Opium poppy cultivation in Myanmar has surged to a ten-year high, the United Nations reported on Wednesday, highlighting how prolonged conflict and economic collapse are pushing farmers deeper into the illicit economy.

According to the Myanmar Opium Survey 2025, poppy cultivation rose by 17 per cent over the past year, from 45,200 hectares in 2024 to 53,100 hectares in 2025—reversing a brief dip and continuing a steady upward trend since 2020.

A ‘critical moment’

Opium derived from poppies is the naturally occurring primary ingredient used in heroin production. The three main global sources of illegal opium are Afghanistan, Colombia, and Myanmar.
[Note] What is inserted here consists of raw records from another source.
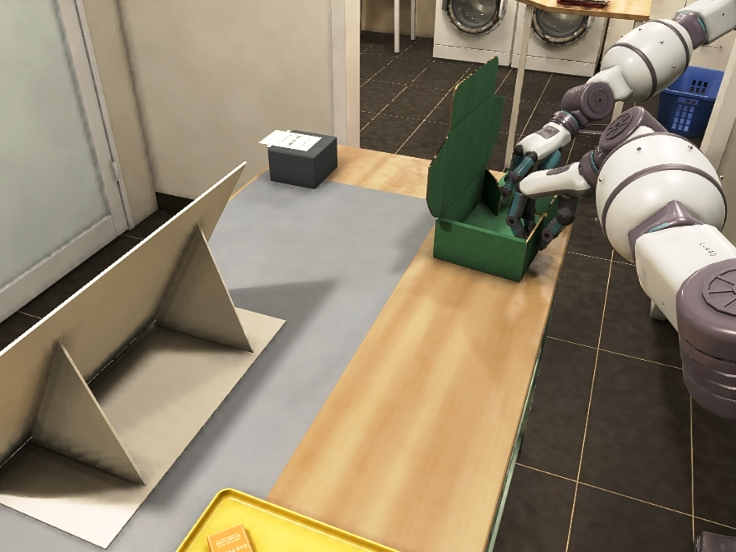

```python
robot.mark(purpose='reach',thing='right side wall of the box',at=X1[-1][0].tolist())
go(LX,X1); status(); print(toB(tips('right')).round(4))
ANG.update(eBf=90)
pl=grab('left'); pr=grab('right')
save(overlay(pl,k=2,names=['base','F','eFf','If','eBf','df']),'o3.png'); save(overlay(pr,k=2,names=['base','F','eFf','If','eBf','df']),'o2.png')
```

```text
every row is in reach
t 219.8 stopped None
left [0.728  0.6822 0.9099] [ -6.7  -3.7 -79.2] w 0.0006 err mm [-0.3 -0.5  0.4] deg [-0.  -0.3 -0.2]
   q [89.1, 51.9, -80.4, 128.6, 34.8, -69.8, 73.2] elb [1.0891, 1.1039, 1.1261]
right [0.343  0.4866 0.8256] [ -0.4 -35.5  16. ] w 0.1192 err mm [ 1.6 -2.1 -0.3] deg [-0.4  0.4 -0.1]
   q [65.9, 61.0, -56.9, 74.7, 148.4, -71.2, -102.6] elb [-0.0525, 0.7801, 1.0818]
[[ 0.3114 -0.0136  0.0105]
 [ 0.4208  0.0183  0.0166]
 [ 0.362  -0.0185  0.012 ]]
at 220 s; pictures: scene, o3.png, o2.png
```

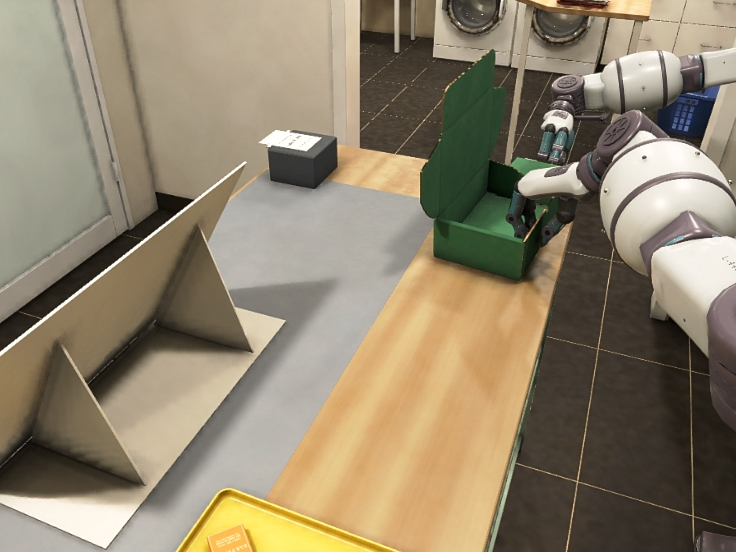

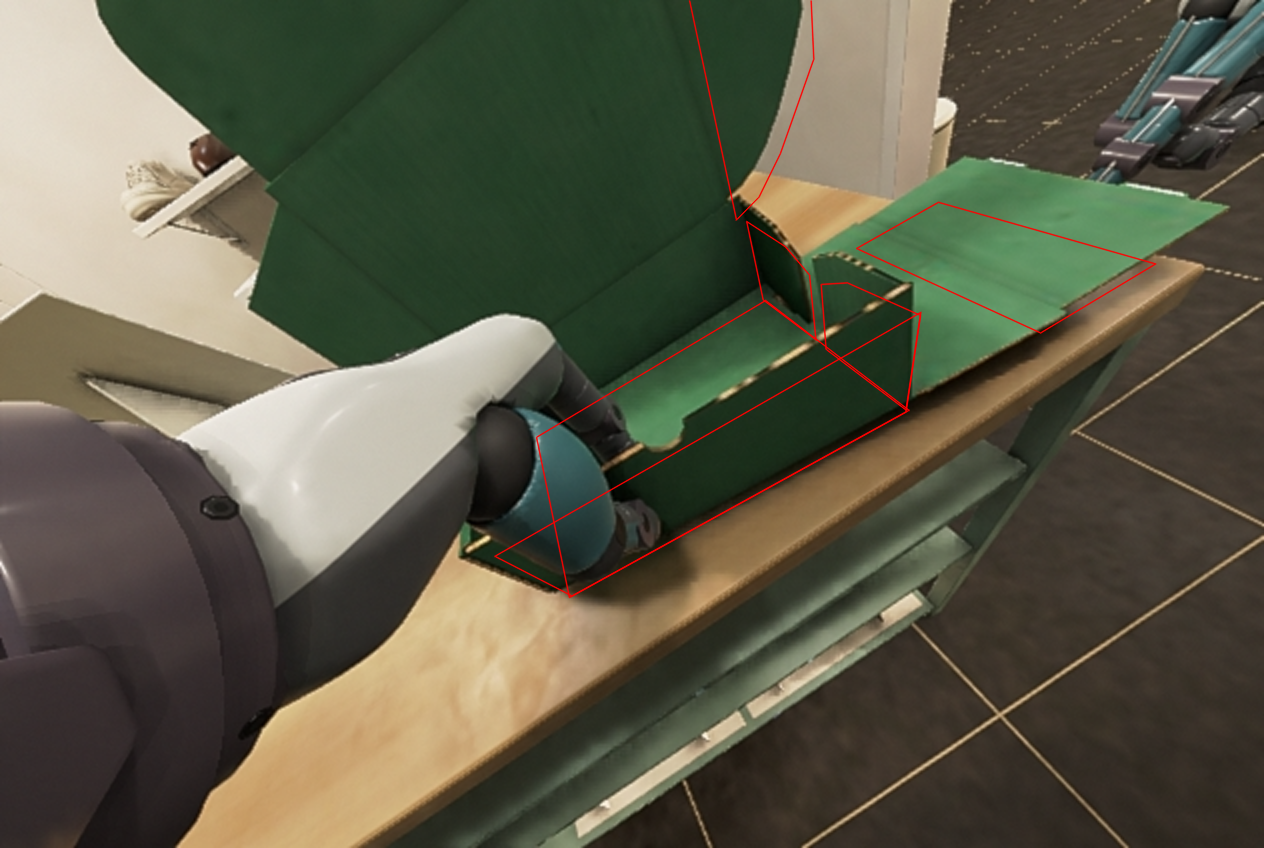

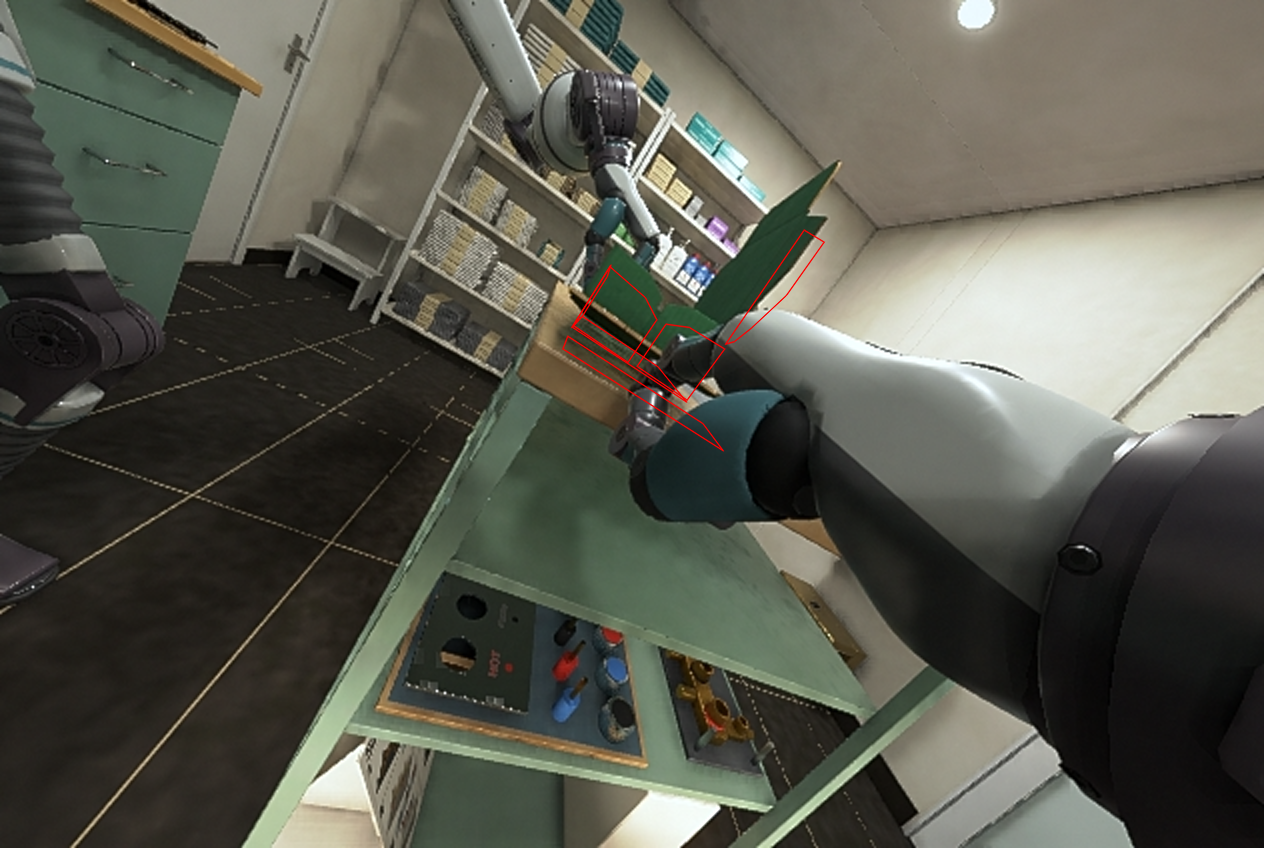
“Myanmar stands at a critical moment,” said Delphine Schantz, head of the UN Office on Drugs and Crime (UNODC) for Southeast Asia and the Pacific. “This major expansion in cultivation shows the extent to which the opium economy has re-established itself over the past years—and points to potential further growth in the future.”

Conflict-driven crop

The sharpest increases were recorded in East Shan state, where cultivation rose by 32 per cent, and in Chin state, up 26 per cent—both heavily affected by armed conflict, weak state presence, and limited access to services.

South Shan, long the heart of Myanmar’s opium economy due to its rugged terrain, porous borders, and entrenched trafficking networks, remained the country’s main growing area, accounting for 44 per cent of all poppy fields.

Main source

For the first time, significant cultivation was documented in Sagaing region—believed to be the “epicentre” of Myanmar’s conflict since the 2021 military takeover—with 552 hectares under poppy, highlighting a growing shift toward the country’s insecure western border areas.

Myanmar has been the world’s main source of illicit opium since production collapsed in Afghanistan, where cultivation dropped by about 95 per cent after a Taliban ban in 2023. Total opium output is estimated at around 1,010 metric tons in 2025—more than double Afghanistan’s current level.

Yields declined most sharply in North Shan and Kachin, where fighting has intensified, displacing tens of thousands of civilians. Some farmers are replanting old fields without crop rotation and struggling to obtain fertilizers, further reducing productivity.

A ‘survival crop’

Despite falling yields, rising prices continue to make opium an attractive survival crop. National farmgate prices for dry opium averaged about $365 per kilogram in 2025, more than double the level in 2019.

UNODC estimates that farmers earned between $300 million and $487 million from opium sales last year—a vital income source as Myanmar’s legal economy remains fragile.

“Driven by the intensifying conflict, the need to survive, and the lure of rising prices, farmers are drawn to poppy cultivation,” Ms. Schantz said. “Unless viable alternative livelihoods are created, the cycle of poverty and dependence on illicit cultivation will only deepen.”

Heroin flows shifting beyond Southeast Asia

The survey also indicates that heroin from Myanmar is reaching markets previously supplied by Afghanistan. European authorities reported several seizures in 2024 and early 2025 of heroin believed to have been produced in and around Myanmar, carried by airline passengers from Thailand to Europe.

Beyond opiates, Myanmar also remains a major hub for synthetic drug production, including methamphetamine and ketamine, compounding what UNODC describes as a “highly challenging illicit drug situation” across Southeast Asia and beyond.

“What happens in Myanmar will shape drug markets in the region and far beyond, and requires urgent action,” Ms. Schantz warned.